Friday, November 5, 2010

Interesting Obama history

I’ve been alerted to an interesting Boston Globe article about Barack Obama’s role, when he was in the Illinois legislature, in the attempt to get the state committed to universal health care. It turns out that the story very much prefigures the debates we’re having right now.
Obama later watered down the bill after hearing from insurers and after a legal precedent surfaced during the debate indicating that it would be unconstitutional for one legislative assembly to pass a law requiring a future legislative assembly to craft a healthcare plan.
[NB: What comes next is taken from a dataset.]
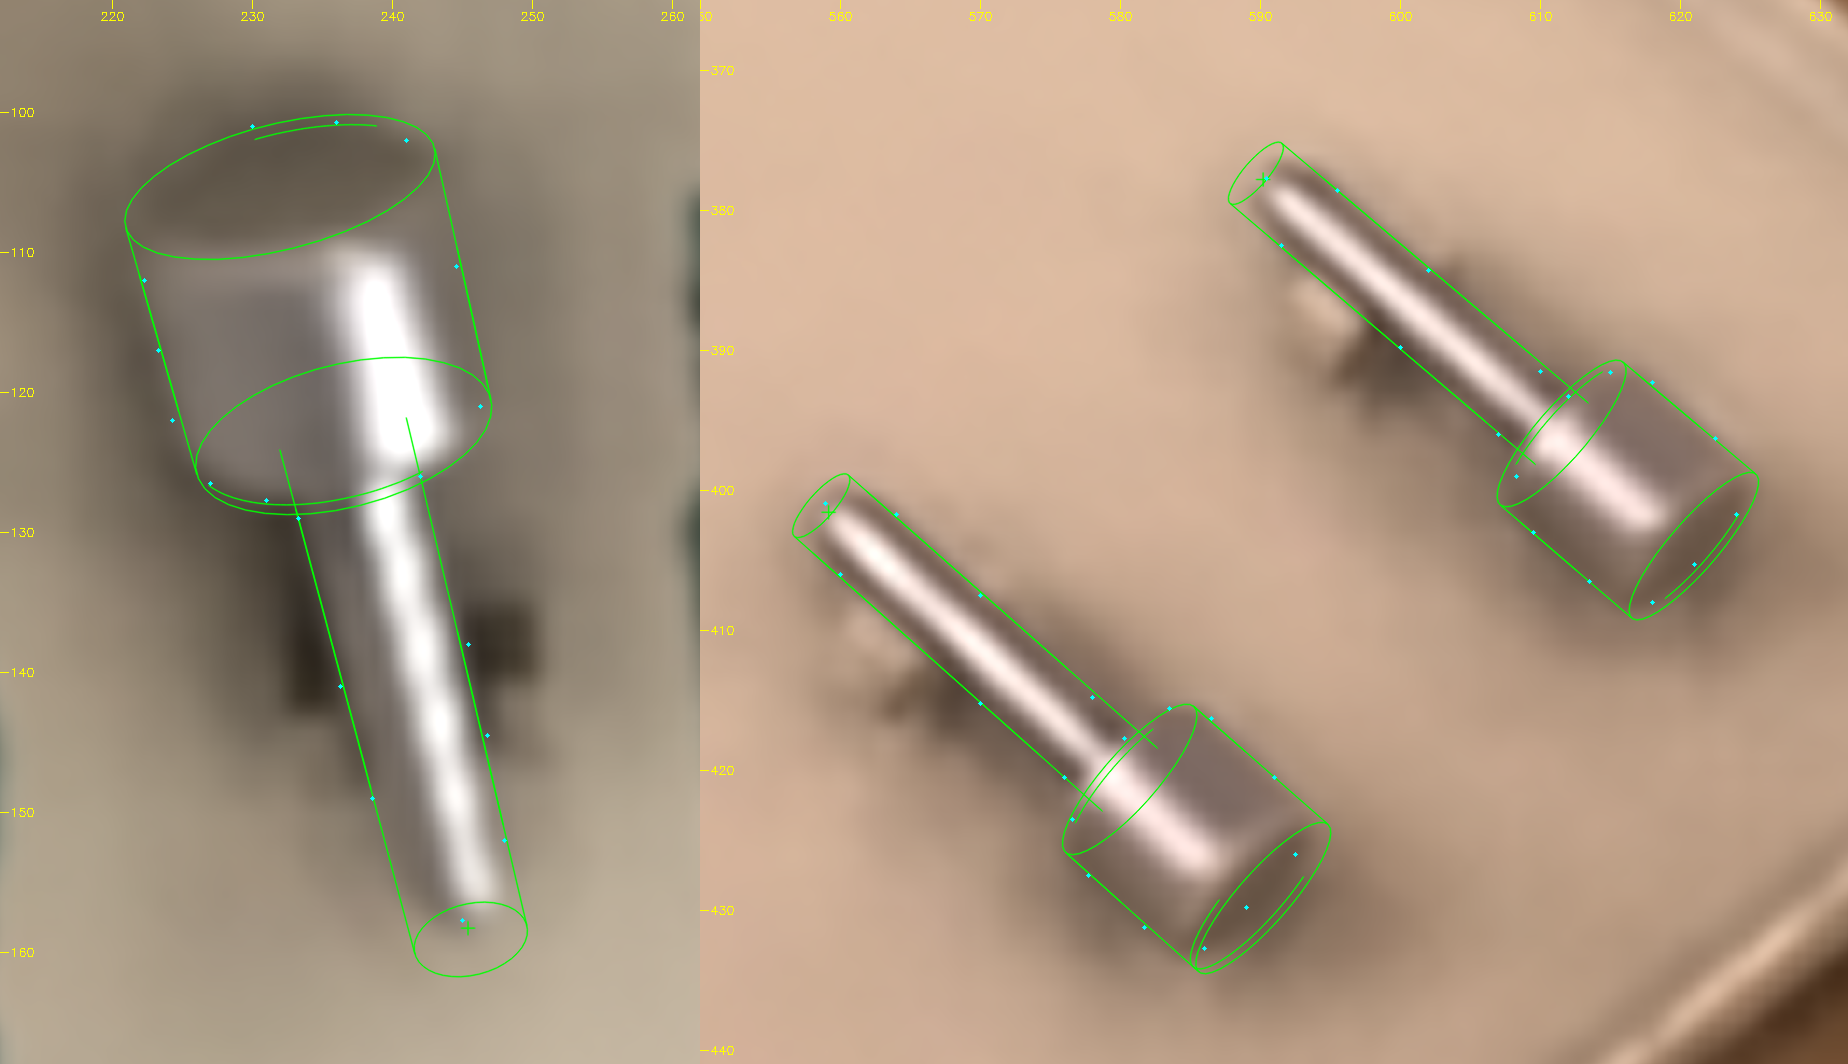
During debate on the bill on May 19, 2004, Obama portrayed himself as a conciliatory figure. He acknowledged that he had “worked diligently with the insurance industry,” as well as Republicans, to limit the legislation’s reach and noted that the bill had undergone a “complete restructuring” after industry representatives “legitimately” raised fears that it would result in a single-payer system.
“The original presentation of the bill was the House version that we radically changed – we radically changed – and we changed in response to concerns that were raised by the insurance industry,” Obama said, according to the session transcript.
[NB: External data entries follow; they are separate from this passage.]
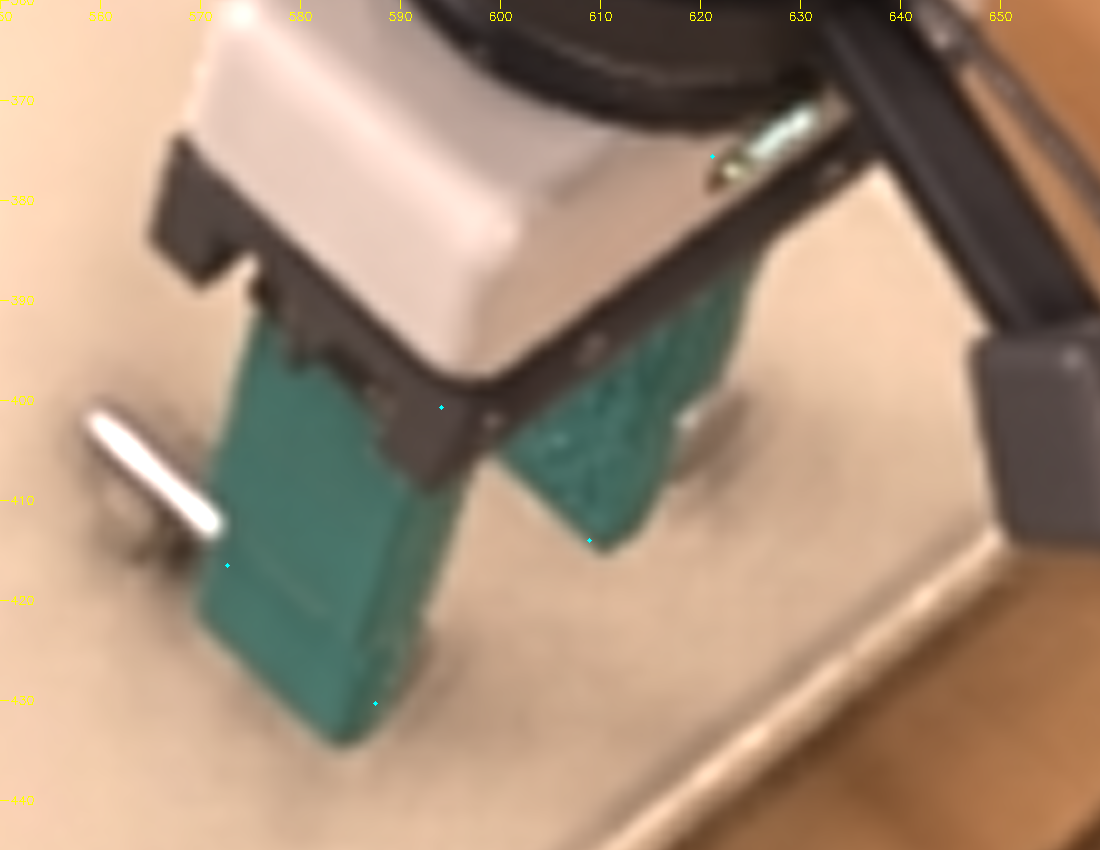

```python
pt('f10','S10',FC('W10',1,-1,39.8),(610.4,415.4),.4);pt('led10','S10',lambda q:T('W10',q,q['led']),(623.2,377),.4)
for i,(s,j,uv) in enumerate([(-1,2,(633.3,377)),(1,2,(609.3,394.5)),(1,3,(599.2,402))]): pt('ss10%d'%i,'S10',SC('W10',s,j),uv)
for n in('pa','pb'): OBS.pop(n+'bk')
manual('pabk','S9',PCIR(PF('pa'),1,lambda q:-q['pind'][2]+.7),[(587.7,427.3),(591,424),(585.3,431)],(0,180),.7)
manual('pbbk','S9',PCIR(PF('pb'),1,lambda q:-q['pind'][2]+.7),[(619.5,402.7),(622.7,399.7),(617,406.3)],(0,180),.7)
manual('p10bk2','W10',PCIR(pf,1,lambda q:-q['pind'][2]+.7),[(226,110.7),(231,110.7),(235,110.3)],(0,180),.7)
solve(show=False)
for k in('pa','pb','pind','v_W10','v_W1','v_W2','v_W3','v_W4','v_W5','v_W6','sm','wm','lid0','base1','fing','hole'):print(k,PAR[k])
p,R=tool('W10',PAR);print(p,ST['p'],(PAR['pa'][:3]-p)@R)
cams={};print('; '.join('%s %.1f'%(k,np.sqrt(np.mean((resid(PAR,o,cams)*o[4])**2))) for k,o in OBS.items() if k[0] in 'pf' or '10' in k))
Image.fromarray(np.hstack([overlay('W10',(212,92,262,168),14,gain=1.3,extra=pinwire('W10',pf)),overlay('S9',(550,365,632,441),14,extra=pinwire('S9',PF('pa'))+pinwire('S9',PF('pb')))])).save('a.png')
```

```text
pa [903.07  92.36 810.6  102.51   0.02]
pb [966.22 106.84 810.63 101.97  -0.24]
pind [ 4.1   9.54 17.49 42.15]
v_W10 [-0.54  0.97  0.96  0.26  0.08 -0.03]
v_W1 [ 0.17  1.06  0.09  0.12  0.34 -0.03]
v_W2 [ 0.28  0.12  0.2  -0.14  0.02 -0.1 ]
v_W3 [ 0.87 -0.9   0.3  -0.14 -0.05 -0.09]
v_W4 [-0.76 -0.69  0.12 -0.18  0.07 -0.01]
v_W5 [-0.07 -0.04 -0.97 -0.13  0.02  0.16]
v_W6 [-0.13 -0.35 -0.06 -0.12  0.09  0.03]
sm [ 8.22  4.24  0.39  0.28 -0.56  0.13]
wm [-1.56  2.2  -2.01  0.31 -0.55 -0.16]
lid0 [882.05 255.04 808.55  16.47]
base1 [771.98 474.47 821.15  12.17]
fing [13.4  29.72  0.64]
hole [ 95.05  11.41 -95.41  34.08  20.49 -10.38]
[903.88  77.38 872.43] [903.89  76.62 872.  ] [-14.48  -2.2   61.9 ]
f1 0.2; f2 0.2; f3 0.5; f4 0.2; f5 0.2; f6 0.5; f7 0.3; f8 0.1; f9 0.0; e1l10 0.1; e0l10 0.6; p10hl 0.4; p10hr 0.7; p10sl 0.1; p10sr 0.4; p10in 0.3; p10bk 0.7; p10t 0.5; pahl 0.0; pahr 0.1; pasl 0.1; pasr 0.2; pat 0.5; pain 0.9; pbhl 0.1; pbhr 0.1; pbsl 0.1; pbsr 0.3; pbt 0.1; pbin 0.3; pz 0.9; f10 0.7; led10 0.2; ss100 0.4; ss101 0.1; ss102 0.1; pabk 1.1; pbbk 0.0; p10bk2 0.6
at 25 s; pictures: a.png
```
To be fair, the piece also says this:
During debate over the Health Care Justice Act, Obama also attacked the insurers, accusing the industry of “fear-mongering” by claiming, even after he made changes they wanted, that the bill would lead to a government takeover.
This story gives a lot of context to the debate over health reform now. Obama clearly sees himself playing the same role as president that he did as a state legislator — as a broker among groups, including the insurance industry, as someone who can find a compromise solution that’s acceptable to a wide range of opinion.
My thoughts: being president isn’t at all like being a state legislator, Illinois Republicans aren’t like the national Republican party, 2009 won’t be 2003, and the insurance industry’s opposition to national health reform — which must, if it is to mean anything, strike deep at the industry’s fundamental business — will be much harsher than its opposition to a basically quite mild state-level reform effort.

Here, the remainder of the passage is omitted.